周老爷既然选择了维持表面关系,别公开与沈、郑两家交恶,那么她只要不夺走周家想要的秘方,周老爷子就还会继续粉饰太平。
这样一来,陈师傅爷俩能有一条活路,对谁都好。
贺同章在心里点头。
沈千鹤目前的能力,这是确实是她能找到最好的解决办法了——既坚持了她心里的正义,又不至于为家里结新仇。
“短短几日,表妹成长了许多。”
沈千鹤含糊地表态:“都说吃一堑长一智,我连着吃一堑、吃一堑、吃一堑,再笨也该长一智了。”
贺同章被逗得笑着摇头。
他看到大门口属下露头,跟沈千鹤交代一声去处理自己的事情,暂时离开。
一时无所事事,沈千鹤在自家庭院里乱晃,最后停在院门前观察其自家被焚烧后宅院。
院墙的青砖变了颜色,最顶上的墙帽被烧毁了,只剩下一片奇形怪状的焦黑痕迹。
大门刷的红漆不见踪影,露出木料焦化的棕褐色,拼缝处甚至已经彻底碳化,被凿出了破洞。
外面这么严重,内里的房子估计也好不到哪里去。
需要修缮的地方多着呢。
“连大门也要换了,难怪表哥着急催我修房子。”沈千鹤情不自己发出一声长叹。
她心想,怪不得周老爷子积极与她商议,让事情尽快过去。
除了不想同时和沈郑两家交恶的缘故,恐怕银钱方面也是重大的缘故——再怎么把黑锅往沈千鹤身上扣,周桐的真正的死因也是“坠崖”的意外。
王夫人不管不顾的带人破墙、围府、纵火,只要被告上官府,周家官司必输无疑。
到时候即便王夫人不用蹲大狱,郑家宅邸修缮的银钱也得赔偿。
周桐家里确实有钱,但这钱是整个家族筹措托举未来继承人的;周桐人没了之后,他父母不能随意花用这笔巨款。
周老爷,或者说除了周桐父母之外的整个周家,都希望尽快用这笔钱再把周恤推上去,稳定周家在辽东军中的地位。

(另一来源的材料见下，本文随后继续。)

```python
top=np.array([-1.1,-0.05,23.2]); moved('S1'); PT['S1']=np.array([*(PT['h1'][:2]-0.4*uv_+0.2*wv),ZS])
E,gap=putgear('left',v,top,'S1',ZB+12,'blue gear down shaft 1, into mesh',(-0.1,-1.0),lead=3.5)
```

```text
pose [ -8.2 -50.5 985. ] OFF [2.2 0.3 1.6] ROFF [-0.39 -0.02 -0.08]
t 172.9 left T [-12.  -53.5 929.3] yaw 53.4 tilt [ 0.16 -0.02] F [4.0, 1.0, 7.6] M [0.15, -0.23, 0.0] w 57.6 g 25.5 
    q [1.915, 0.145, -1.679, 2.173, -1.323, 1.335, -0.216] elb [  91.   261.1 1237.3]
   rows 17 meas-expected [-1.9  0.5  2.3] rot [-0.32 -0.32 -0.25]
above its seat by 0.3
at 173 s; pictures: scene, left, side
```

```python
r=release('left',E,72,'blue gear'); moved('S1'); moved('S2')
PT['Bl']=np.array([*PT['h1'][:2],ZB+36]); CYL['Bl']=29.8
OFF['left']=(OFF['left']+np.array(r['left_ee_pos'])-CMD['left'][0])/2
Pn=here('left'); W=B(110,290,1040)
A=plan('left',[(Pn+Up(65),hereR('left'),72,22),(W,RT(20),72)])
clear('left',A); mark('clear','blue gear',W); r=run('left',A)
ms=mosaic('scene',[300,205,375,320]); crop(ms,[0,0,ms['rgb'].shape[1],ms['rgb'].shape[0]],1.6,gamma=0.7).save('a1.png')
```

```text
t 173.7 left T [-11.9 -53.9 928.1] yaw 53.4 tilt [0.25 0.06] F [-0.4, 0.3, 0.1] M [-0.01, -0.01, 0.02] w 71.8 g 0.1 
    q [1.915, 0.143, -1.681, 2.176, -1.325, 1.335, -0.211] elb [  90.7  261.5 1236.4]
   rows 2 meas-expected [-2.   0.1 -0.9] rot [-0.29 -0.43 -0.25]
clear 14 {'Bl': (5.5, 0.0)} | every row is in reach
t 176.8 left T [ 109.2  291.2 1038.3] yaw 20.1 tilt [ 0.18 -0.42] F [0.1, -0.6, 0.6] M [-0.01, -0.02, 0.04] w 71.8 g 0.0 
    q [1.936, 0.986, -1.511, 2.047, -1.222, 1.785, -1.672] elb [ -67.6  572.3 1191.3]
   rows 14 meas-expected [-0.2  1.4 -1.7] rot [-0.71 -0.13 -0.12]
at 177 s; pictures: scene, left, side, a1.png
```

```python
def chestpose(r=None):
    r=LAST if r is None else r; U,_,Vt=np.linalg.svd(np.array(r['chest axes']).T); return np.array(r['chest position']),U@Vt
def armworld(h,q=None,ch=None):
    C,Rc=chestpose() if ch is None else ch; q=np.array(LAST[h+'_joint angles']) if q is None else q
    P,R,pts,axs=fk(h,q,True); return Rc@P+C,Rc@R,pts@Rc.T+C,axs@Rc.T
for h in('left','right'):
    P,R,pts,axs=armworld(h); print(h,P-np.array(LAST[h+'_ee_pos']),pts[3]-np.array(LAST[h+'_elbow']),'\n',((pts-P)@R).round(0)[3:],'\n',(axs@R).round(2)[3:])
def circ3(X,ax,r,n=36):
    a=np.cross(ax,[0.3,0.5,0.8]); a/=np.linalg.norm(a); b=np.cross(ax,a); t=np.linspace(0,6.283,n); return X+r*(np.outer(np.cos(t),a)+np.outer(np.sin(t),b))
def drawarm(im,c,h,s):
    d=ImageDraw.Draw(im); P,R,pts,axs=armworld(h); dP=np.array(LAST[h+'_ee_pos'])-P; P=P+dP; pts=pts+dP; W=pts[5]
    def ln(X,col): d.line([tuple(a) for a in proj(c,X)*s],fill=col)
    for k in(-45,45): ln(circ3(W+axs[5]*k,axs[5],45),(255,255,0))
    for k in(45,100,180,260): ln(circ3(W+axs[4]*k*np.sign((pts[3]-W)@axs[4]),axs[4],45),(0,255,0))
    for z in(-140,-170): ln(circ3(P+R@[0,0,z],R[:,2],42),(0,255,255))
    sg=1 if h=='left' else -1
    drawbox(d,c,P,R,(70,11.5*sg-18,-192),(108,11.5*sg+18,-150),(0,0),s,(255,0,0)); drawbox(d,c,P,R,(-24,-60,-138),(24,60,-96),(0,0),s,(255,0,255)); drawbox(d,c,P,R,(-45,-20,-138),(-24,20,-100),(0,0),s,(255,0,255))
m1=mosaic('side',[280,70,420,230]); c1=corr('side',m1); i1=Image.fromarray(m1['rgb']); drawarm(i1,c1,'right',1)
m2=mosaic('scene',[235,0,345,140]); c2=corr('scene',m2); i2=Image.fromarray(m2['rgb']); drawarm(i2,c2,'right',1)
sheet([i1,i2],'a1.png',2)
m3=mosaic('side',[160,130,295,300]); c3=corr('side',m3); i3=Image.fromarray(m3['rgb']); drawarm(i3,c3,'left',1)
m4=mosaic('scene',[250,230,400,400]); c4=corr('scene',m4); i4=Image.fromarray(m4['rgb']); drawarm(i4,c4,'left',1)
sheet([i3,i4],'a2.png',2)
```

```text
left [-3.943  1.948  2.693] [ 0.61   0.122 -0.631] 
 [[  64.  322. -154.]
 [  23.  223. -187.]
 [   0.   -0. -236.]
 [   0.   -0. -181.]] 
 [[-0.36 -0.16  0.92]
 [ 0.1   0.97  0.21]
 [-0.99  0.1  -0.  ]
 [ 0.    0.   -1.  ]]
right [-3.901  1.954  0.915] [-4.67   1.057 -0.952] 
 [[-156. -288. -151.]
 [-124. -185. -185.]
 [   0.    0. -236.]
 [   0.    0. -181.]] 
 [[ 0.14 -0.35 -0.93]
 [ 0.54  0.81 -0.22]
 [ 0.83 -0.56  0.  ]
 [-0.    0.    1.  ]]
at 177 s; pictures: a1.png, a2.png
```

这种关键时刻,他们哪里会愿意平白得罪人,给家族的未来增加阻碍。
换句话说,王夫人烧房爽一时,赔钱悔一世。
周老爷子和沈千鹤和谈之后,沈千鹤再上门要修房子的钱,就显得咄咄逼人了。
“姜还是老的辣,我有得学呢。”沈千鹤把吃得暗亏记在心里。
然后,她用力把心里憋闷吐出去,重新恢复笑脸,扬声吩咐:“钱管家,去联系木材商,换门。”
家里的大门都不喜庆,看一眼都觉得日子没奔头了。
钱管家远远地答应一声,赶紧小跑过来,他回头往陈师傅身上看一眼,小声提醒:“姑娘请人来的时候,问过他犯的什么事吗?”
沈千鹤当然没问,幸好她也不在意这个:“疑人不用,用人不疑。可靠的人推荐来的工匠。”
钱管家一听这种话,就觉得不牢靠。
他正想反驳,沈千鹤已经压低声音说:“给周家干过活,做完被周家赖账了。”
王夫人过去对沈千鹤宽和,但对下人可说不上客气。
她一说陈师傅能被挑中到周家干活,钱管家就知道他手上的本领必不松,经过的案子也不严重,否则周家肯定不会冒险挑人。
他改口笑道:“那定是前朝亡前官吏横行,胡乱抓人,给他安的罪名。”
“照家里雇工的旧规,吃喝不要差了陈师傅的。在前院找个暖和的房舍安置着。先修院墙和大门,一个月之后,正院修好,母亲要带着搬回来。若需要推倒院墙重新修筑,也让男仆听陈师傅吩咐——让他加固到不能被人三五下凿开的程度。”沈千鹤利索地一样样吩咐。
钱总管是家中老人,当初就是他跟着沈千鹤的父亲郑源一起雇人把大宅修建起来的。
郑家又不缺钱,为了安全着想,能重修当然最好。
他点头记下,转而商量:“姑娘,要是推墙重建更厚实的,就得重挖地基,把地基拓宽,家里人手不够啊。”
“嗯,这问题啊。我跟表哥商量过了,修缮房舍在外面跑的事情由他替我出面,需要雇佣青壮的话,你只管去找表哥,让他做主。用了银钱在账面上记清楚。”沈千鹤一锤定音。
雇工挑人的活计,钱管家都能做,他需要的只是个最后拿主意的人。
过来投亲的表少爷是能同甘共苦的,姑娘让他去找表少爷拍板,钱管家没有一点不愿意。
解决完眼下最大的难题,沈千鹤返回内院。
刚坐下喝了口暖和的芝麻煮羊奶,她的乳娘林氏马上带着两个嬷嬷、三个丫鬟、一个小厮进来。
林乳娘冷着脸:“给大姑娘见礼。”
她们六个都一脸忐忑,齐声说:“问大姑娘安。”
沈千鹤抬眼一看,心里就叫声麻烦。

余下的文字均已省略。